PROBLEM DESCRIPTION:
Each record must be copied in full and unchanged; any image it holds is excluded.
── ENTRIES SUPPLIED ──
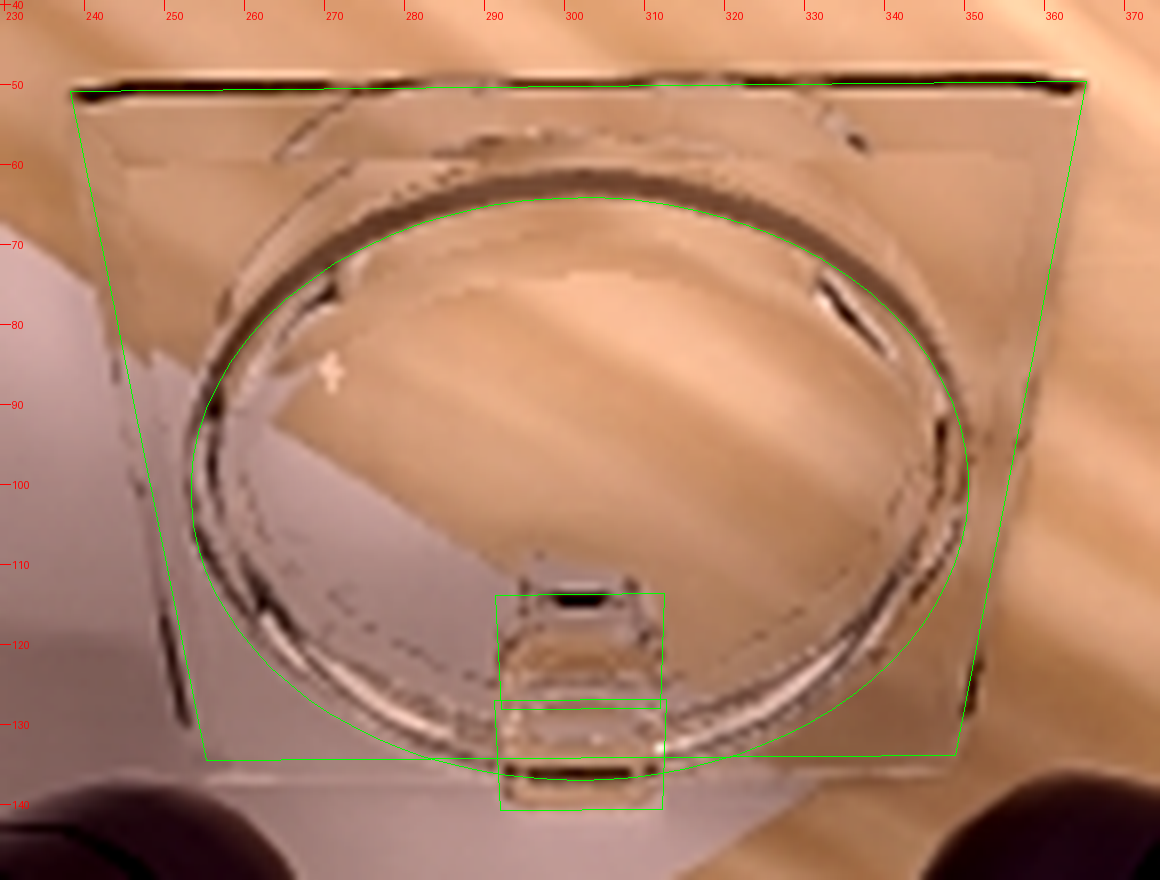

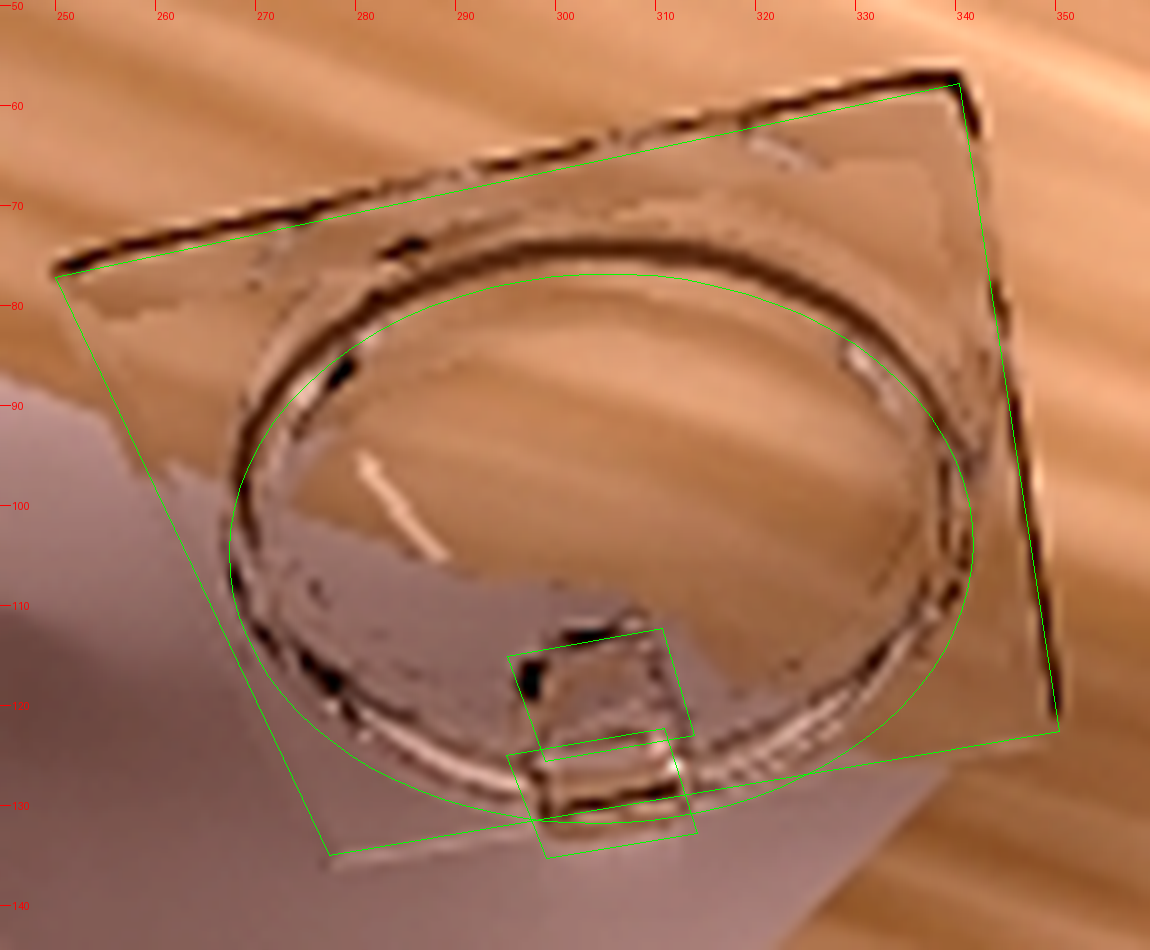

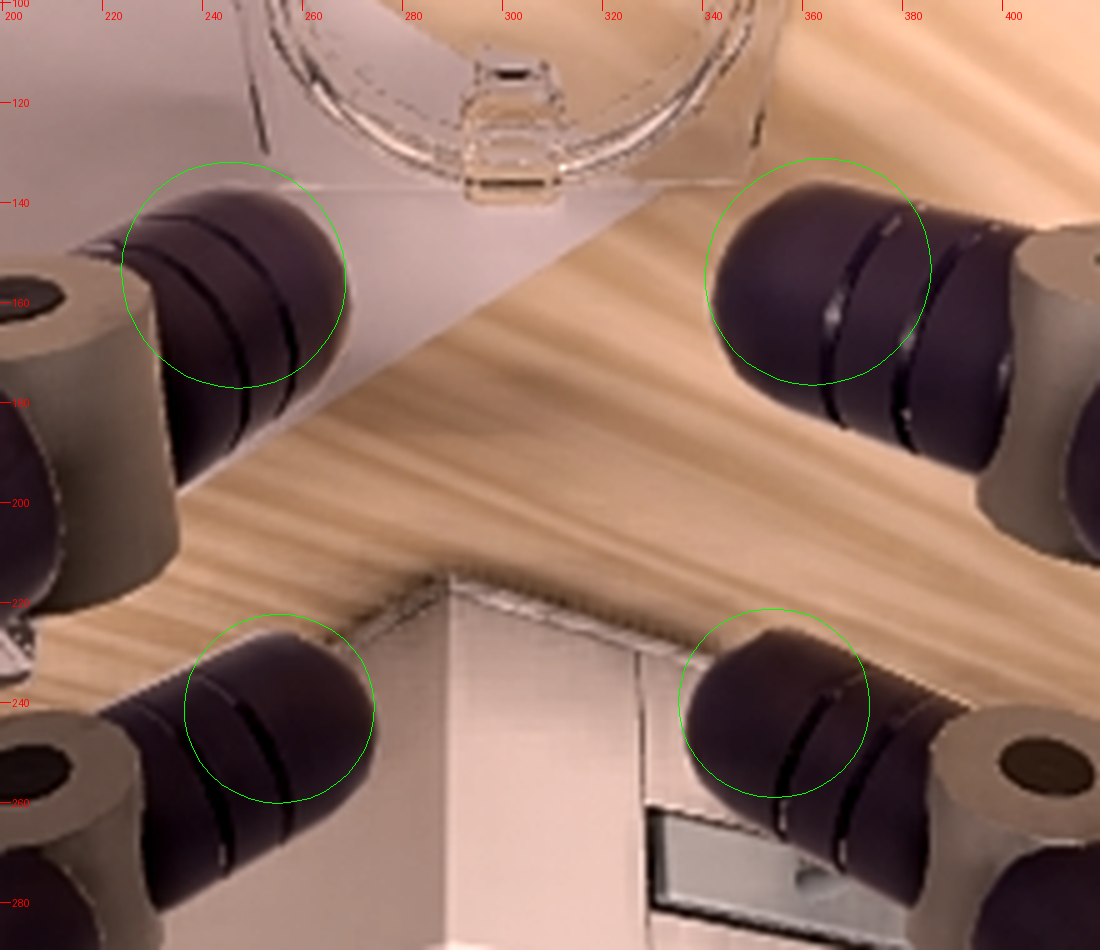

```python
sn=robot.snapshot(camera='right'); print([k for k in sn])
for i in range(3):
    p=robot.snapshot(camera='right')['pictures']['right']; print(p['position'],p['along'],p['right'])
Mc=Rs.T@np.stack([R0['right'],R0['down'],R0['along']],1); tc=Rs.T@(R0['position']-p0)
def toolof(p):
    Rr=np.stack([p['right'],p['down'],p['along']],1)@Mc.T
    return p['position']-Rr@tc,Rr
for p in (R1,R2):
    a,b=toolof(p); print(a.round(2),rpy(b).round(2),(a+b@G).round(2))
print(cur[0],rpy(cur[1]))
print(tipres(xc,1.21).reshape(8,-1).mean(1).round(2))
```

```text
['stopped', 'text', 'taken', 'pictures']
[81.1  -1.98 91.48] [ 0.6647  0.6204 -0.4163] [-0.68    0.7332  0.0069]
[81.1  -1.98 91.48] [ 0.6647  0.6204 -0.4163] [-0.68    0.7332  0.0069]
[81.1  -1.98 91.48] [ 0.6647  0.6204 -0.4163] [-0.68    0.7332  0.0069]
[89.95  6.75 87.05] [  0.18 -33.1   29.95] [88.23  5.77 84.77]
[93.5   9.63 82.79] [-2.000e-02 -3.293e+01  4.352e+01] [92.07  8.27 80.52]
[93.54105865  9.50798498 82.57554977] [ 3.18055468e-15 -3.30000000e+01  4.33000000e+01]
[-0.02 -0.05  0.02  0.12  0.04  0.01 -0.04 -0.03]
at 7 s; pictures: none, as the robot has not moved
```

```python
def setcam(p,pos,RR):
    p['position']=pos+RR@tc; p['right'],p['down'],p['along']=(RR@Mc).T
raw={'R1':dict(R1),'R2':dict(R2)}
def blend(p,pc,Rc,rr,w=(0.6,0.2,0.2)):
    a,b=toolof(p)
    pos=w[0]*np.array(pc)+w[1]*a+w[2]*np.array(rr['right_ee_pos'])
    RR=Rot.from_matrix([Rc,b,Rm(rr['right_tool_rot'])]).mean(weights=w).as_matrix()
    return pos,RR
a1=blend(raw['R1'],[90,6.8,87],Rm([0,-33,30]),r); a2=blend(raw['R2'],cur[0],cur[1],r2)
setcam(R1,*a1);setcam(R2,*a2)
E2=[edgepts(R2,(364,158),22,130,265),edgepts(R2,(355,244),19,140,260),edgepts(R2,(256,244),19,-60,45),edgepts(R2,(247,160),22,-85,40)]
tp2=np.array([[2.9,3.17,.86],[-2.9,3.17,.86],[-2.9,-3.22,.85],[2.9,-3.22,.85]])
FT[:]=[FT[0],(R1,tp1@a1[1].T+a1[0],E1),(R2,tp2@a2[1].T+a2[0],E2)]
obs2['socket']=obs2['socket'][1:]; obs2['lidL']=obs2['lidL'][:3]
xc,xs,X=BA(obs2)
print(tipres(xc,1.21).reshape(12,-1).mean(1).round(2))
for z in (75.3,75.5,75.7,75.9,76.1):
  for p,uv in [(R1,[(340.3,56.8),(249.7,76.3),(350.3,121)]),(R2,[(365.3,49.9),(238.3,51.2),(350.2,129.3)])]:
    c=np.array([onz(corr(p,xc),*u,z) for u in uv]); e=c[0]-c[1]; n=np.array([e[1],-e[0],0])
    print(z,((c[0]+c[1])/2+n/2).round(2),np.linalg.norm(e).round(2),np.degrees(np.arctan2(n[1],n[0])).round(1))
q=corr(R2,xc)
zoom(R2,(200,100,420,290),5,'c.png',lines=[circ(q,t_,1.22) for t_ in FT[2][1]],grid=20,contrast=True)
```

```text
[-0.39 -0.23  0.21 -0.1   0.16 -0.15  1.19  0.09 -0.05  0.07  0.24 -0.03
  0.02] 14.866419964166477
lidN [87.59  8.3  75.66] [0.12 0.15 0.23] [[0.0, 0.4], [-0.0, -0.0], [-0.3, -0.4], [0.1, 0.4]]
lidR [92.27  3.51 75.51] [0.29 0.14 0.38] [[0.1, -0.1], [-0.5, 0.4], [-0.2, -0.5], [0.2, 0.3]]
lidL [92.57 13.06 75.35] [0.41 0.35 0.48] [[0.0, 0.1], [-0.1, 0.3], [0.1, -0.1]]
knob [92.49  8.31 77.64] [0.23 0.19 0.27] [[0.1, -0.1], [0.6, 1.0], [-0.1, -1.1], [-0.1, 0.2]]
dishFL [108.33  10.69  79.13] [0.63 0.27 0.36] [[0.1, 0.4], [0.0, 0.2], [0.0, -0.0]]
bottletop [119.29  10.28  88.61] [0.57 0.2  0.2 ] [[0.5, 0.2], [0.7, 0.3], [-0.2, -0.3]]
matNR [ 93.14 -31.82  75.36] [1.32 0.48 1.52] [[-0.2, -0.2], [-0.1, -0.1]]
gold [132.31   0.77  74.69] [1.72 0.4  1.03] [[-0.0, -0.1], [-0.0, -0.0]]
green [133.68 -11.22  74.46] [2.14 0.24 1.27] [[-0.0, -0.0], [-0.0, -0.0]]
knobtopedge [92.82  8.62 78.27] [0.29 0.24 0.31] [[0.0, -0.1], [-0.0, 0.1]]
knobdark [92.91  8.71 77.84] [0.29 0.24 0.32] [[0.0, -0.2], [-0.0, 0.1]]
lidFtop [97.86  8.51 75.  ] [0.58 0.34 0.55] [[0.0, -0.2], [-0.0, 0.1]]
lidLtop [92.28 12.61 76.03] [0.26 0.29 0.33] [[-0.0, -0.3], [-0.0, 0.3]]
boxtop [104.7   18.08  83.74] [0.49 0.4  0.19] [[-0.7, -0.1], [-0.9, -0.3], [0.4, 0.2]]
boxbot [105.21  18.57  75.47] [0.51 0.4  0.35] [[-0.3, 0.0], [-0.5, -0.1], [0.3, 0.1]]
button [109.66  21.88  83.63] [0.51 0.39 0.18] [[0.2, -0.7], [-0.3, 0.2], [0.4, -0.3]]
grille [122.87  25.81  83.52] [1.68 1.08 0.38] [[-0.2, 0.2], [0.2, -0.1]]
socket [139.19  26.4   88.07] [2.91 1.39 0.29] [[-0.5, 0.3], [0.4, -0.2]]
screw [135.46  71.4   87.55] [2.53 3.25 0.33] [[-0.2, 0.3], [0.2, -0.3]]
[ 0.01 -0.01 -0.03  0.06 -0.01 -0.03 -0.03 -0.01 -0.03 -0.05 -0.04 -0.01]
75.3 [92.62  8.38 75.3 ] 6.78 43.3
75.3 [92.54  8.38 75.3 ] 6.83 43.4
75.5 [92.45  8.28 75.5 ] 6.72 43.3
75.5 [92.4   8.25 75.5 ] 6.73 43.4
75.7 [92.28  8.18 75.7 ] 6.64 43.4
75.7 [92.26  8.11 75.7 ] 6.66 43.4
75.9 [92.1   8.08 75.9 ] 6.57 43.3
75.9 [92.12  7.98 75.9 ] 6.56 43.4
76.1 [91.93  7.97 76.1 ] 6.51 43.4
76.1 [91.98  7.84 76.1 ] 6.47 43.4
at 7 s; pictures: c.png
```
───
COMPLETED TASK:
```python
sn=robot.snapshot(camera='right'); print([k for k in sn])
for i in range(3):
    p=robot.snapshot(camera='right')['pictures']['right']; print(p['position'],p['along'],p['right'])
Mc=Rs.T@np.stack([R0['right'],R0['down'],R0['along']],1); tc=Rs.T@(R0['position']-p0)
def toolof(p):
    Rr=np.stack([p['right'],p['down'],p['along']],1)@Mc.T
    return p['position']-Rr@tc,Rr
for p in (R1,R2):
    a,b=toolof(p); print(a.round(2),rpy(b).round(2),(a+b@G).round(2))
print(cur[0],rpy(cur[1]))
print(tipres(xc,1.21).reshape(8,-1).mean(1).round(2))
```

```text
['stopped', 'text', 'taken', 'pictures']
[81.1  -1.98 91.48] [ 0.6647  0.6204 -0.4163] [-0.68    0.7332  0.0069]
[81.1  -1.98 91.48] [ 0.6647  0.6204 -0.4163] [-0.68    0.7332  0.0069]
[81.1  -1.98 91.48] [ 0.6647  0.6204 -0.4163] [-0.68    0.7332  0.0069]
[89.95  6.75 87.05] [  0.18 -33.1   29.95] [88.23  5.77 84.77]
[93.5   9.63 82.79] [-2.000e-02 -3.293e+01  4.352e+01] [92.07  8.27 80.52]
[93.54105865  9.50798498 82.57554977] [ 3.18055468e-15 -3.30000000e+01  4.33000000e+01]
[-0.02 -0.05  0.02  0.12  0.04  0.01 -0.04 -0.03]
at 7 s; pictures: none, as the robot has not moved
```

```python
def setcam(p,pos,RR):
    p['position']=pos+RR@tc; p['right'],p['down'],p['along']=(RR@Mc).T
raw={'R1':dict(R1),'R2':dict(R2)}
def blend(p,pc,Rc,rr,w=(0.6,0.2,0.2)):
    a,b=toolof(p)
    pos=w[0]*np.array(pc)+w[1]*a+w[2]*np.array(rr['right_ee_pos'])
    RR=Rot.from_matrix([Rc,b,Rm(rr['right_tool_rot'])]).mean(weights=w).as_matrix()
    return pos,RR
a1=blend(raw['R1'],[90,6.8,87],Rm([0,-33,30]),r); a2=blend(raw['R2'],cur[0],cur[1],r2)
setcam(R1,*a1);setcam(R2,*a2)
E2=[edgepts(R2,(364,158),22,130,265),edgepts(R2,(355,244),19,140,260),edgepts(R2,(256,244),19,-60,45),edgepts(R2,(247,160),22,-85,40)]
tp2=np.array([[2.9,3.17,.86],[-2.9,3.17,.86],[-2.9,-3.22,.85],[2.9,-3.22,.85]])
FT[:]=[FT[0],(R1,tp1@a1[1].T+a1[0],E1),(R2,tp2@a2[1].T+a2[0],E2)]
obs2['socket']=obs2['socket'][1:]; obs2['lidL']=obs2['lidL'][:3]
xc,xs,X=BA(obs2)
print(tipres(xc,1.21).reshape(12,-1).mean(1).round(2))
for z in (75.3,75.5,75.7,75.9,76.1):
  for p,uv in [(R1,[(340.3,56.8),(249.7,76.3),(350.3,121)]),(R2,[(365.3,49.9),(238.3,51.2),(350.2,129.3)])]:
    c=np.array([onz(corr(p,xc),*u,z) for u in uv]); e=c[0]-c[1]; n=np.array([e[1],-e[0],0])
    print(z,((c[0]+c[1])/2+n/2).round(2),np.linalg.norm(e).round(2),np.degrees(np.arctan2(n[1],n[0])).round(1))
q=corr(R2,xc)
zoom(R2,(200,100,420,290),5,'c.png',lines=[circ(q,t_,1.22) for t_ in FT[2][1]],grid=20,contrast=True)
```

```text
[-0.39 -0.23  0.21 -0.1   0.16 -0.15  1.19  0.09 -0.05  0.07  0.24 -0.03
  0.02] 14.866419964166477
lidN [87.59  8.3  75.66] [0.12 0.15 0.23] [[0.0, 0.4], [-0.0, -0.0], [-0.3, -0.4], [0.1, 0.4]]
lidR [92.27  3.51 75.51] [0.29 0.14 0.38] [[0.1, -0.1], [-0.5, 0.4], [-0.2, -0.5], [0.2, 0.3]]
lidL [92.57 13.06 75.35] [0.41 0.35 0.48] [[0.0, 0.1], [-0.1, 0.3], [0.1, -0.1]]
knob [92.49  8.31 77.64] [0.23 0.19 0.27] [[0.1, -0.1], [0.6, 1.0], [-0.1, -1.1], [-0.1, 0.2]]
dishFL [108.33  10.69  79.13] [0.63 0.27 0.36] [[0.1, 0.4], [0.0, 0.2], [0.0, -0.0]]
bottletop [119.29  10.28  88.61] [0.57 0.2  0.2 ] [[0.5, 0.2], [0.7, 0.3], [-0.2, -0.3]]
matNR [ 93.14 -31.82  75.36] [1.32 0.48 1.52] [[-0.2, -0.2], [-0.1, -0.1]]
gold [132.31   0.77  74.69] [1.72 0.4  1.03] [[-0.0, -0.1], [-0.0, -0.0]]
green [133.68 -11.22  74.46] [2.14 0.24 1.27] [[-0.0, -0.0], [-0.0, -0.0]]
knobtopedge [92.82  8.62 78.27] [0.29 0.24 0.31] [[0.0, -0.1], [-0.0, 0.1]]
knobdark [92.91  8.71 77.84] [0.29 0.24 0.32] [[0.0, -0.2], [-0.0, 0.1]]
lidFtop [97.86  8.51 75.  ] [0.58 0.34 0.55] [[0.0, -0.2], [-0.0, 0.1]]
lidLtop [92.28 12.61 76.03] [0.26 0.29 0.33] [[-0.0, -0.3], [-0.0, 0.3]]
boxtop [104.7   18.08  83.74] [0.49 0.4  0.19] [[-0.7, -0.1], [-0.9, -0.3], [0.4, 0.2]]
boxbot [105.21  18.57  75.47] [0.51 0.4  0.35] [[-0.3, 0.0], [-0.5, -0.1], [0.3, 0.1]]
button [109.66  21.88  83.63] [0.51 0.39 0.18] [[0.2, -0.7], [-0.3, 0.2], [0.4, -0.3]]
grille [122.87  25.81  83.52] [1.68 1.08 0.38] [[-0.2, 0.2], [0.2, -0.1]]
socket [139.19  26.4   88.07] [2.91 1.39 0.29] [[-0.5, 0.3], [0.4, -0.2]]
screw [135.46  71.4   87.55] [2.53 3.25 0.33] [[-0.2, 0.3], [0.2, -0.3]]
[ 0.01 -0.01 -0.03  0.06 -0.01 -0.03 -0.03 -0.01 -0.03 -0.05 -0.04 -0.01]
75.3 [92.62  8.38 75.3 ] 6.78 43.3
75.3 [92.54  8.38 75.3 ] 6.83 43.4
75.5 [92.45  8.28 75.5 ] 6.72 43.3
75.5 [92.4   8.25 75.5 ] 6.73 43.4
75.7 [92.28  8.18 75.7 ] 6.64 43.4
75.7 [92.26  8.11 75.7 ] 6.66 43.4
75.9 [92.1   8.08 75.9 ] 6.57 43.3
75.9 [92.12  7.98 75.9 ] 6.56 43.4
76.1 [91.93  7.97 76.1 ] 6.51 43.4
76.1 [91.98  7.84 76.1 ] 6.47 43.4
at 7 s; pictures: c.png
```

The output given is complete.